9. Improved Synthesis of 5-tert- Butoxycarbonyl 5-methyl-1-pyrroline N-oxide
Masaaki Sato, Kazunori Anzai, Nobuo Ikota, and Toshihiko Ozawa
Keywords: ESR spin trapping 5, 5-dimethyl-1-1-pyrroline N-oxide, superoxide, 5-tert-butoxycarbonyl 5-methyl-1-pyrroline N-oxide, improved synthesis
The spin trapping method is a useful method for the detection of unstable radicals. Radicals are trapped by non-radical spin trapping reagent and converted to stable radical adducts which can be observed with an ESR spectrometer. DMPO (1, 5,5-dimethyl-1-1-pyrroline N-oxide) has been widely used to trap superoxide and hydroxyl radical. A major disadvantage of DMPO is that the DMPO-superoxide adduct (DMPO-OOH) spontaneously decays to the DMPO-hydroxy adduct (DMPO-OH). The phosphorylated analog, DEPMPO (2, 5-(diethoxyphosphoryl)-5-methyl-1-pyrroline N-oxide), has been reported recently. In contrast to DMPO-OOH, DEPMPO-OOH does not decompose to DEPMPO-OH. However, ESR spectra of DEPMPO adducts are complicated due to the hyperfine coupling from an additional 31P and the existence of diastereomers. Substitution of the 5-methyl group in DMPO with an electron-withdrawing group increases the stability of superoxide adduct and has led to the synthesis of a carboxylated analogs. More recently, a new analog, BMPO (3, 5-tert-butoxycarbonyl 5-methyl-1-pyrroline N-oxide) has been reported. However, synthetic procedures for BMPO were not well established. Here, we describe an improved synthesis of BMPO.
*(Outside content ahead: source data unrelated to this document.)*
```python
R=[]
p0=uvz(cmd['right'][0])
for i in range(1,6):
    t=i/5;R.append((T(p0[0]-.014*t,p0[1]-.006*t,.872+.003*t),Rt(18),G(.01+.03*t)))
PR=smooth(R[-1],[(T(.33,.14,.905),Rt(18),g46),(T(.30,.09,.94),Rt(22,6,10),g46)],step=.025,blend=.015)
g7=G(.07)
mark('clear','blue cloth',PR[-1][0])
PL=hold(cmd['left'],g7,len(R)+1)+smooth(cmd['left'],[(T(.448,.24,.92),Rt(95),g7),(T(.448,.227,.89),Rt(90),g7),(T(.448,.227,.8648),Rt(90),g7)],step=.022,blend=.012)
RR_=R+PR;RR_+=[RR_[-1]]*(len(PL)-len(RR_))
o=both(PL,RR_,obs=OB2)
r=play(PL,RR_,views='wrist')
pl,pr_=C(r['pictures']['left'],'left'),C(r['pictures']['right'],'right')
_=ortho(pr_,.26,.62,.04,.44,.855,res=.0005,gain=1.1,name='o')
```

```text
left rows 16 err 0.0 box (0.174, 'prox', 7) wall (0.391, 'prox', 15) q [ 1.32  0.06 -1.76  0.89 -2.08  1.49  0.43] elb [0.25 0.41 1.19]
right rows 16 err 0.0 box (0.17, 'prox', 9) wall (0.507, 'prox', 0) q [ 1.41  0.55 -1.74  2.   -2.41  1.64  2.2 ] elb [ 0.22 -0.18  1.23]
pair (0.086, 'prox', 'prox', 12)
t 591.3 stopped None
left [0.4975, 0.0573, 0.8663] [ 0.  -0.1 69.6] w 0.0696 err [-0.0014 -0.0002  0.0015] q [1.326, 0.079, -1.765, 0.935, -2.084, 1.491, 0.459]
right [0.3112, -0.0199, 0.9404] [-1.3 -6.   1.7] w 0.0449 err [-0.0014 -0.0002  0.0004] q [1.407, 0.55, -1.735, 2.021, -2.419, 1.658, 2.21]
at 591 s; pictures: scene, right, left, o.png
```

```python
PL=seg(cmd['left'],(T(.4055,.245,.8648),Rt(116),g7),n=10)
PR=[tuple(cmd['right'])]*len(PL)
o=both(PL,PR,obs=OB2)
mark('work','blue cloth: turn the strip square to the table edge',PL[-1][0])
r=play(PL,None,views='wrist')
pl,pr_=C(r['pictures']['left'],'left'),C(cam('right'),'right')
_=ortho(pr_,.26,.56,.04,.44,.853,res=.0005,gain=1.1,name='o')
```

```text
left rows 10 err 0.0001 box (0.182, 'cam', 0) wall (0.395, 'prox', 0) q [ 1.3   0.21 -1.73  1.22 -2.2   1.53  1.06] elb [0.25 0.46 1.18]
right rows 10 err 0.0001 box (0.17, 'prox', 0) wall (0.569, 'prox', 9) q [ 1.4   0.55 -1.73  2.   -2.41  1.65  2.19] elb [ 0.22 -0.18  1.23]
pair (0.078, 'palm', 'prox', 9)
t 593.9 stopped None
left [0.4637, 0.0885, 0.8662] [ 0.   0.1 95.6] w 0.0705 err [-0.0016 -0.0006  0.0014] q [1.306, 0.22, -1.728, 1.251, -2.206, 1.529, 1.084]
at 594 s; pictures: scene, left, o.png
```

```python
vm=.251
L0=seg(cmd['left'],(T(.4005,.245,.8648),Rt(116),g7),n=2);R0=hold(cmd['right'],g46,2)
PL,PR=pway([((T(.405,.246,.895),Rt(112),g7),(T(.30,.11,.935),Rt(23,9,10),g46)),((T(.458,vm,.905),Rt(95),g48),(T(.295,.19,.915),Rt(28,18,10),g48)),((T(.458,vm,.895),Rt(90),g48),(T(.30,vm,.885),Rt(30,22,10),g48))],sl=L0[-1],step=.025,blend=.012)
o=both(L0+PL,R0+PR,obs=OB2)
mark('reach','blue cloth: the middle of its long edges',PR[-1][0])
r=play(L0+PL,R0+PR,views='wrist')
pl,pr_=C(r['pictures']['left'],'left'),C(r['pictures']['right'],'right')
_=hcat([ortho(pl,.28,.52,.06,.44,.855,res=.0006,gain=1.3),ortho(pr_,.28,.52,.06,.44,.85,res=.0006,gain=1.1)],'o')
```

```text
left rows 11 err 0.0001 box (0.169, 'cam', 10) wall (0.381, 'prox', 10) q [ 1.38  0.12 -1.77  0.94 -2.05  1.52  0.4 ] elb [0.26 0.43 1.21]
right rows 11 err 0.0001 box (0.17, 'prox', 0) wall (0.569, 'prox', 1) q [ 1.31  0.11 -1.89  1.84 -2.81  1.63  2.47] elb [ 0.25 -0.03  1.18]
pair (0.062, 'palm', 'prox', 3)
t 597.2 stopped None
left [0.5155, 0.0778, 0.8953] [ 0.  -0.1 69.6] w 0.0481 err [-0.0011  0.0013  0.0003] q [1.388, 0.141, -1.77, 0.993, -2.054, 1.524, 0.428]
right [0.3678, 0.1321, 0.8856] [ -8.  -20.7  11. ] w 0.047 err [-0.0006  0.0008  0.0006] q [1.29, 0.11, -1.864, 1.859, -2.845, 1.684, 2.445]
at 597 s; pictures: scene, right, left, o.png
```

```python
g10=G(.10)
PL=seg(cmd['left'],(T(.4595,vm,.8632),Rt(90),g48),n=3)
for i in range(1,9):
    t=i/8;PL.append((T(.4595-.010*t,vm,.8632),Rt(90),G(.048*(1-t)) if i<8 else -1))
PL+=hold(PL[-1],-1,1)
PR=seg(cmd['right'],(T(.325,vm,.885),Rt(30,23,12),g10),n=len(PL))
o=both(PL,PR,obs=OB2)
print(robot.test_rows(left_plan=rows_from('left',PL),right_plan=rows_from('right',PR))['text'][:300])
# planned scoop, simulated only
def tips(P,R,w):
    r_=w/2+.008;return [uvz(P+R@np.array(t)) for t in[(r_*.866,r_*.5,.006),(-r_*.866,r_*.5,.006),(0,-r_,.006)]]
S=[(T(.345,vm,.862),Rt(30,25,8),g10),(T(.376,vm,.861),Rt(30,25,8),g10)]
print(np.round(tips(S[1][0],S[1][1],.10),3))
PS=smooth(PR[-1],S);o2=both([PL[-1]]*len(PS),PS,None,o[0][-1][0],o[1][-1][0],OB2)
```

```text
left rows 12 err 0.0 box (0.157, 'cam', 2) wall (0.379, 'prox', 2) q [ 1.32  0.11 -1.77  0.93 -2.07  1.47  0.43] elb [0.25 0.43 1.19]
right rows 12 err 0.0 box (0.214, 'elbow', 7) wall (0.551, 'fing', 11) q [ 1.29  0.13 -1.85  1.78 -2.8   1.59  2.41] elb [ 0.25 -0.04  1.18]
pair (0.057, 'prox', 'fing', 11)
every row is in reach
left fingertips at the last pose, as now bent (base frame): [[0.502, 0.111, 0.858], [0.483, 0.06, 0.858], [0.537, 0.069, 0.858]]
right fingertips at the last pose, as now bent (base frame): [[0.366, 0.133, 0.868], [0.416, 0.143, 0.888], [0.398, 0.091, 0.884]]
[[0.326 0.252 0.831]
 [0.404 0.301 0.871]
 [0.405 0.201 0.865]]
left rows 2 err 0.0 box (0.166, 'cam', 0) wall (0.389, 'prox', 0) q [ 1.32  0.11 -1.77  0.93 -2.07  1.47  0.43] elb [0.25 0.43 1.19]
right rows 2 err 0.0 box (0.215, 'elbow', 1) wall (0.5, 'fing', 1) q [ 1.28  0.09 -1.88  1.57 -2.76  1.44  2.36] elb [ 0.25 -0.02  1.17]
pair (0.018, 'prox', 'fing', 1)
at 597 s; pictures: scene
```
The synthetic route for the preparation of (3) is illustrated in Fig. 8. The cyclic nitrone spin trap, BMPO, was prepared starting from 2-bromopropionic acid (4), which was converted to the corresponding tert-butyl ester (5) by treatment with isobutene in the presence of sulfuric acid in dioxane (yield 90%). This ester was also obtained from 2-bromopropionyl bromide and tert-butyl alcohol in the presence of silver cyanide in benzene at reflux temperature in comparatively low yield (30 %). Teatment of 5 with sodium nitrate and phloroglucinol in dimethylformamide at room temperature afforded tert-butyl 2-nitropropionate (6) in 56% yield. The nitro compound (6) was then treated with acrolein in the presence of triethylamine in acetonitrile under Ar atomosphere at 10 oC to give the desired Michael adduct, i.e. nitro aldehyde (7), almost quantitatively (99 %). Reduction of the nitro aldehyde (7) with zinc powder in MeOH-H2O (1:1, v/v) in the presence of ammmonium chloride gave the BMPO (3) in 66 % yield as white needles ( mp 97-98oC) after purification by column chromatography and recrystallization from hexane-dichloromethane.
The BMPO superoxide (BMPO-OOH) adduct was about 10 times more stable than DMPO-OOH in the spin trapping of superoxide anion generated by the hypoxanthine-xanthin oxidase system.
Fig.8.Synthetic scheme for the preparation of BMPO.